The pound fell by 0.9% to $1.226 against the dollar on Thursday, while borrowing costs jumped earlier in the day but calmed by mid-afternoon.

Sterling typically rises when borrowing costs increase but economists said wider concerns about the strength of the UK economy had driven it lower.

The government generally spends more than it raises in tax.
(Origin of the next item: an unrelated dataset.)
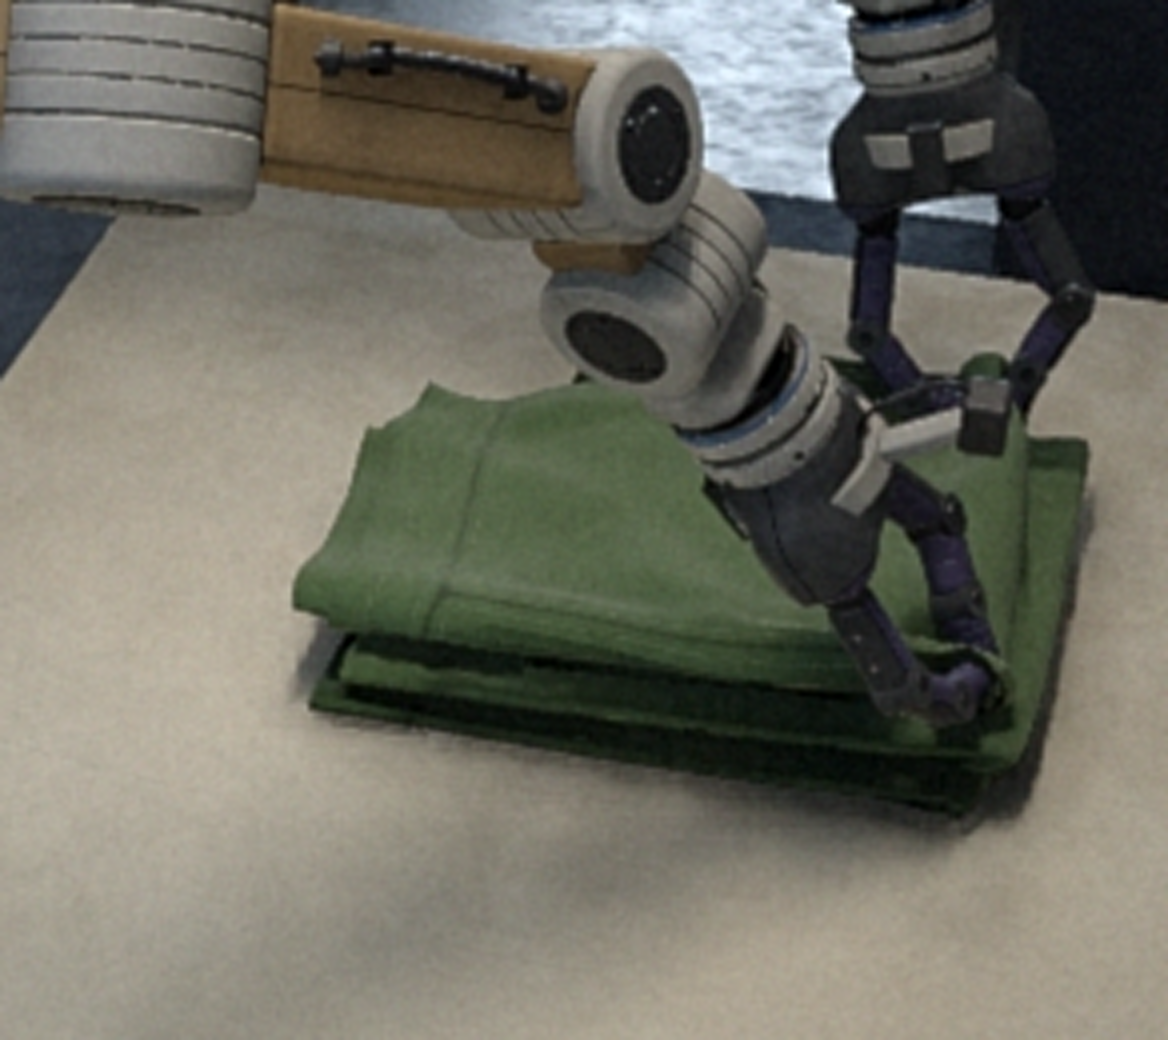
To fill this gap it borrows money, but that has to be paid back - with interest.

One of the ways it can borrow money is by selling financial products called bonds.

Mohamed El-Erian, chief economic adviser at asset manager Allianz, told the BBC's Today programme the rise in borrowing costs means the amount of interest the government pays on its debt goes up and "eats up more of the tax revenue, leaving less for other things".
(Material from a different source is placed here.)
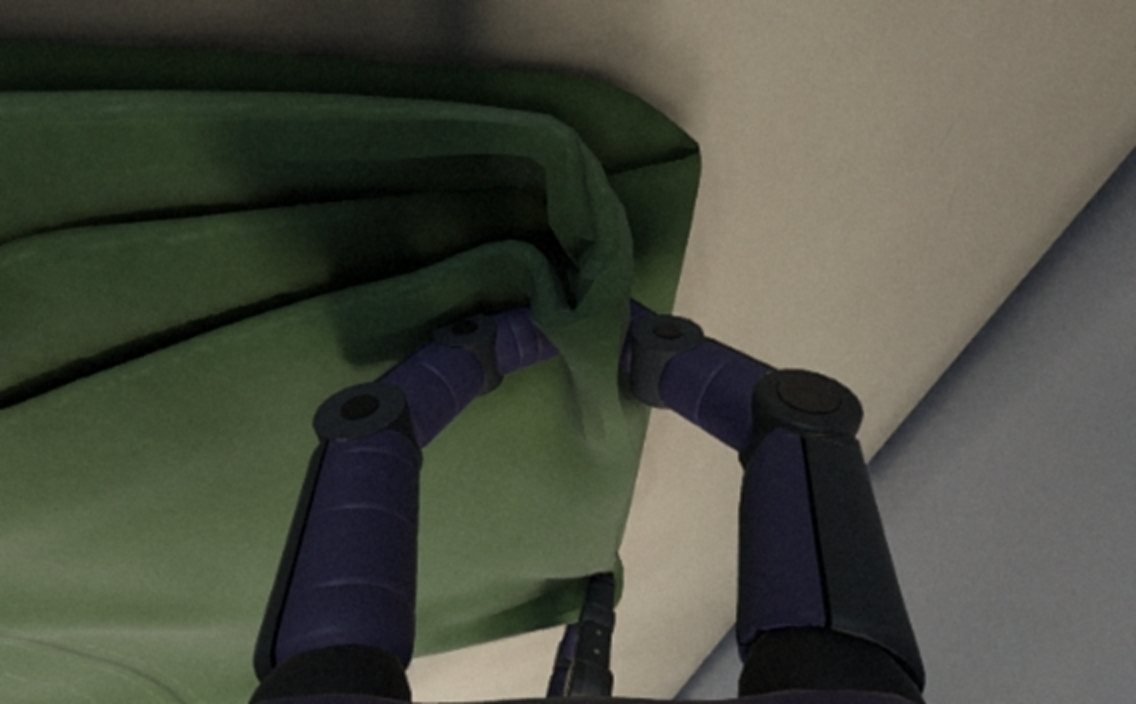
Mr El-Erian added that it can also slow down economic growth "which also undermines revenue".

"So the chancellor, if this continues, will have to look at either increasing taxes or cutting spending even more - and that's going to impact everyone," he said.

Line chart showing 10-year UK government bond yields, from 2004 to January 2025. The yield was 4.9% on 2 January 2004, and rose to a peak of 5.5% in July 2007. It then gradually fell to a low of 0.1% in August 2020, before starting to climb again. On 9 January 2025, it hit 4.9%, the highest since 2008.

The government has said it will not divulge anything on spending or taxes ahead of the official borrowing forecast from its independent forecaster due in March.

At the end of last year, revised figures showed the economy had zero growth between July and September.

It was the latest in a series of disappointing figures, including a rise in inflation in the year to November with prices rising at their fastest pace since March.

In December, the Bank of England said the economy was likely to have performed worse than expected in the last three months of 2024.

At the same time, it held interest rates at 4.75% citing "heightened uncertainty in the economy".

Globally, there has been a rise in the cost of government borrowing in recent months sparked by investor concerns that US President-elect Donald Trump's plans to impose new tariffs on imports from Canada, Mexico and China would push up inflation.

The cost of government borrowing in the US has seen a similar rise to that of the UK.

"It may be a global sell-off, but it creates a singular headache for the UK chancellor looking to spend more on public services without raising taxes again or breaking her self-imposed fiscal rules," said Danni Hewson, head of financial analysis at AJ Bell.

Reeves v Truss

Some may be wondering about the impact of higher gilt yields on the mortgage market, particularly after what happened after Liz Truss's mini-Budget in September 2022.

Although yields are higher now than they were then, they have been creeping up slowly over a period of months, whereas in 2022 they shot up over a couple of days.

That speedy rise led to lenders quickly pulling deals while they tried to work out what interest rate to charge.

Line chart showing how yields on 10-year UK government bonds changed before and after Liz Truss's mini-Budget in September 2022, and Rachel Reeves's Budget in October 2024. 48 days before Truss's mini-Budget, yields were 2.1%, and gradually rose to 3.5% the day before her statement on 23 September 2022, but then had jumped to 4.2% by the day after. It then gradually fell back to 3.2% by 48 days after. Yields rose more gradually before and after Reeves's Budget, from 4.0% 48 days before, to 4.8% 48 days after. There wasn't the same spike in the days after the Budget on 30 October 2024.

But the picture is too complex to make a direct comparison between Truss and Reeves, said Simon French, chief economist at Panmure Gordon.

"The major driver of yields going higher under Truss was UK policy. It was a combination of the mini-Budget, which was her fault, and the energy crisis, which wasn't her fault. But the mini-Budget was the biggest factor.

"This time, there is global anxiety about the level of debt pushing yields up everywhere, not least the US, which is not Reeves' fault. But there's also a dim view on the growth impact from her Budget, which is slowing rather than accelerating the economy. That is her fault."